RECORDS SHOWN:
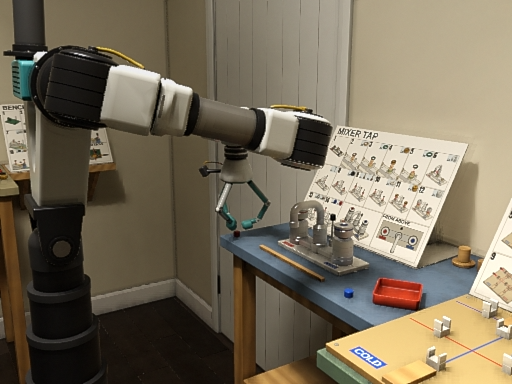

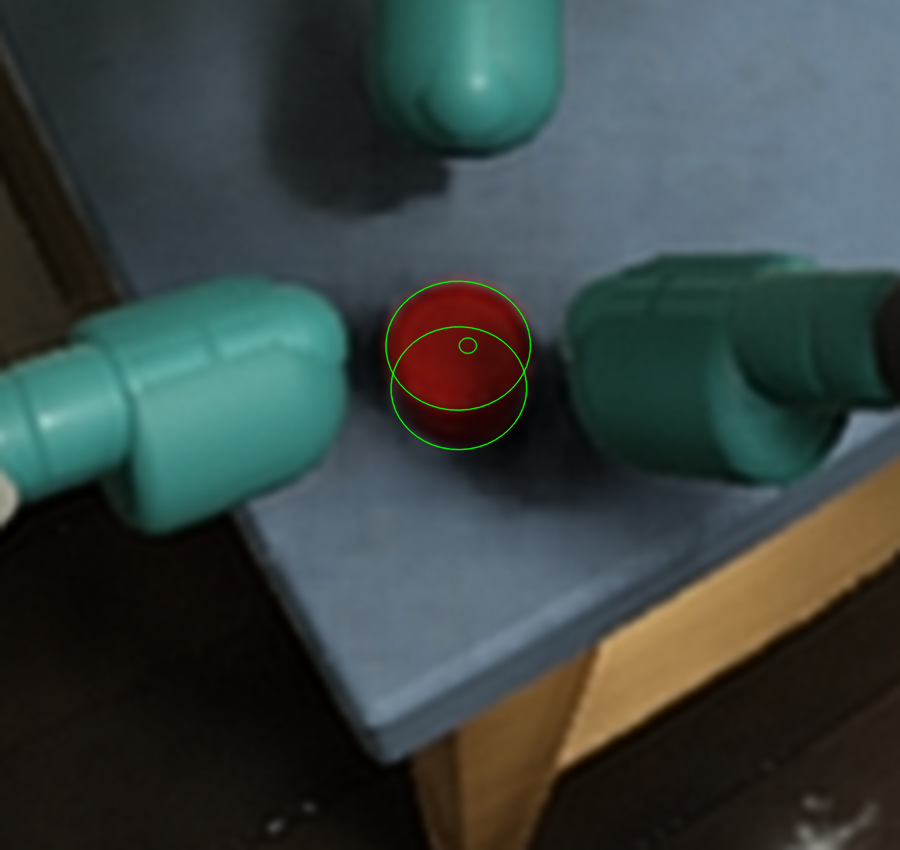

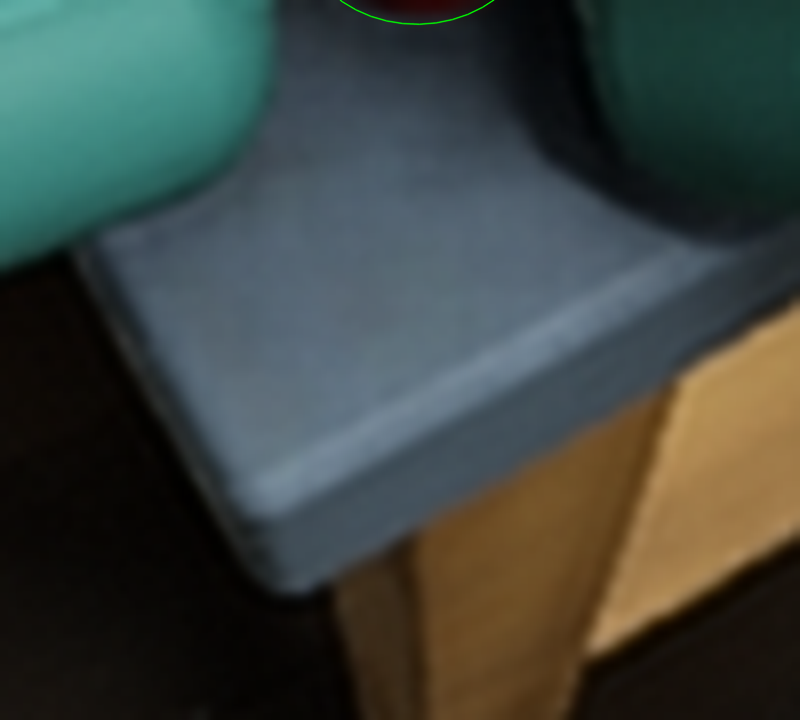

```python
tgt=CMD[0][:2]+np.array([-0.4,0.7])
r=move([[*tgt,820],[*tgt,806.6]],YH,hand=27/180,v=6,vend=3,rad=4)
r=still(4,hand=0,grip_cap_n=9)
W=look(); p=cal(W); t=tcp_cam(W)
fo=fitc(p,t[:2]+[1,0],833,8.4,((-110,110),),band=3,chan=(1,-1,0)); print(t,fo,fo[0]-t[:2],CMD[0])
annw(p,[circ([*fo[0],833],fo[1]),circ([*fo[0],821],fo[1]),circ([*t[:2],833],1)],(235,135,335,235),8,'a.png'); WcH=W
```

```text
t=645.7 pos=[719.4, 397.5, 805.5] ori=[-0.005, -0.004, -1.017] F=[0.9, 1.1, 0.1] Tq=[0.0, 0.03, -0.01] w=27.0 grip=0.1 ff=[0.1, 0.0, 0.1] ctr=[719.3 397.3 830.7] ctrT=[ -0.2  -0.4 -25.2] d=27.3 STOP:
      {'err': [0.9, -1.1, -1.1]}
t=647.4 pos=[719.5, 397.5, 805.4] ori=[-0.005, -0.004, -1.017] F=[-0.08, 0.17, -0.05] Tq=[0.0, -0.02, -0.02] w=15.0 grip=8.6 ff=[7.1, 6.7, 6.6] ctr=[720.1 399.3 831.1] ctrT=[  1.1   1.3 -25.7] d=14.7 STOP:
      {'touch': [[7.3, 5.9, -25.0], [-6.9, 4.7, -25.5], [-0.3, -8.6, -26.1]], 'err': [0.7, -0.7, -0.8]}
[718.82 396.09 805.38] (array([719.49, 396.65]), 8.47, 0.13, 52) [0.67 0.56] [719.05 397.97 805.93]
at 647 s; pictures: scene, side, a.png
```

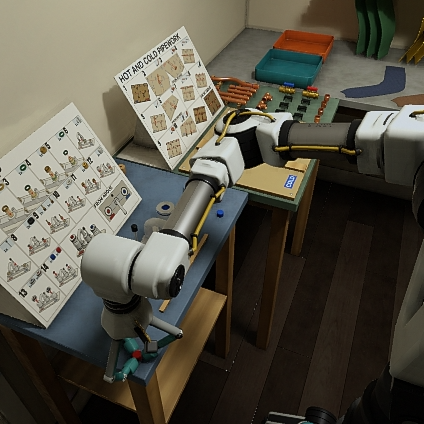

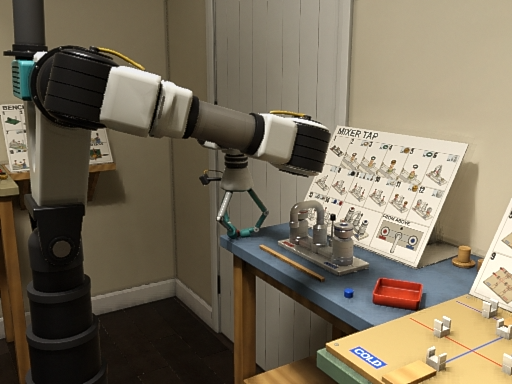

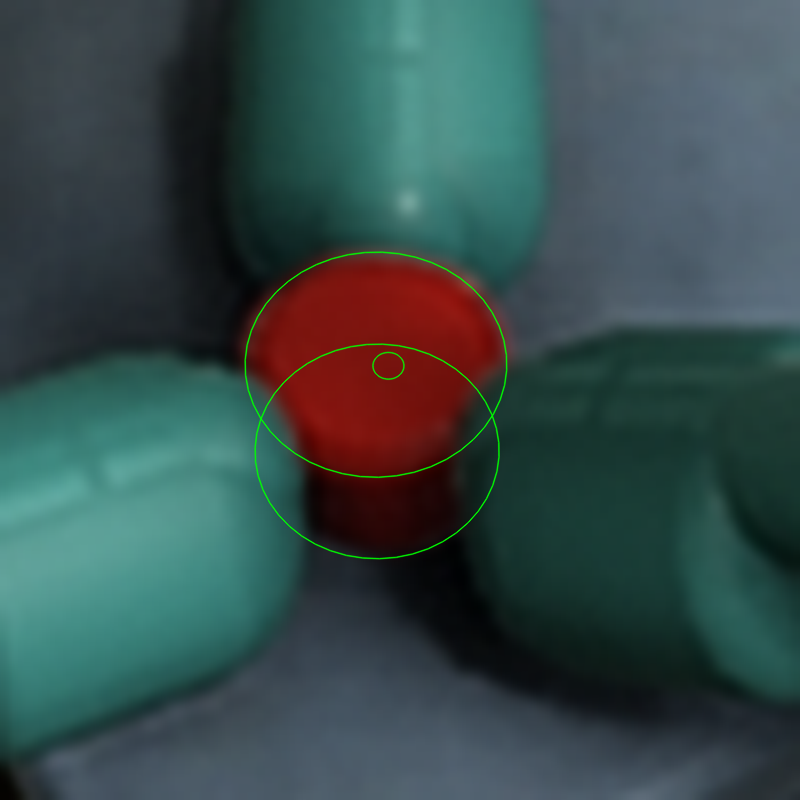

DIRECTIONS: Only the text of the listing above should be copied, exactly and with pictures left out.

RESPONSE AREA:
```python
tgt=CMD[0][:2]+np.array([-0.4,0.7])
r=move([[*tgt,820],[*tgt,806.6]],YH,hand=27/180,v=6,vend=3,rad=4)
r=still(4,hand=0,grip_cap_n=9)
W=look(); p=cal(W); t=tcp_cam(W)
fo=fitc(p,t[:2]+[1,0],833,8.4,((-110,110),),band=3,chan=(1,-1,0)); print(t,fo,fo[0]-t[:2],CMD[0])
annw(p,[circ([*fo[0],833],fo[1]),circ([*fo[0],821],fo[1]),circ([*t[:2],833],1)],(235,135,335,235),8,'a.png'); WcH=W
```

```text
t=645.7 pos=[719.4, 397.5, 805.5] ori=[-0.005, -0.004, -1.017] F=[0.9, 1.1, 0.1] Tq=[0.0, 0.03, -0.01] w=27.0 grip=0.1 ff=[0.1, 0.0, 0.1] ctr=[719.3 397.3 830.7] ctrT=[ -0.2  -0.4 -25.2] d=27.3 STOP:
      {'err': [0.9, -1.1, -1.1]}
t=647.4 pos=[719.5, 397.5, 805.4] ori=[-0.005, -0.004, -1.017] F=[-0.08, 0.17, -0.05] Tq=[0.0, -0.02, -0.02] w=15.0 grip=8.6 ff=[7.1, 6.7, 6.6] ctr=[720.1 399.3 831.1] ctrT=[  1.1   1.3 -25.7] d=14.7 STOP:
      {'touch': [[7.3, 5.9, -25.0], [-6.9, 4.7, -25.5], [-0.3, -8.6, -26.1]], 'err': [0.7, -0.7, -0.8]}
[718.82 396.09 805.38] (array([719.49, 396.65]), 8.47, 0.13, 52) [0.67 0.56] [719.05 397.97 805.93]
at 647 s; pictures: scene, side, a.png
```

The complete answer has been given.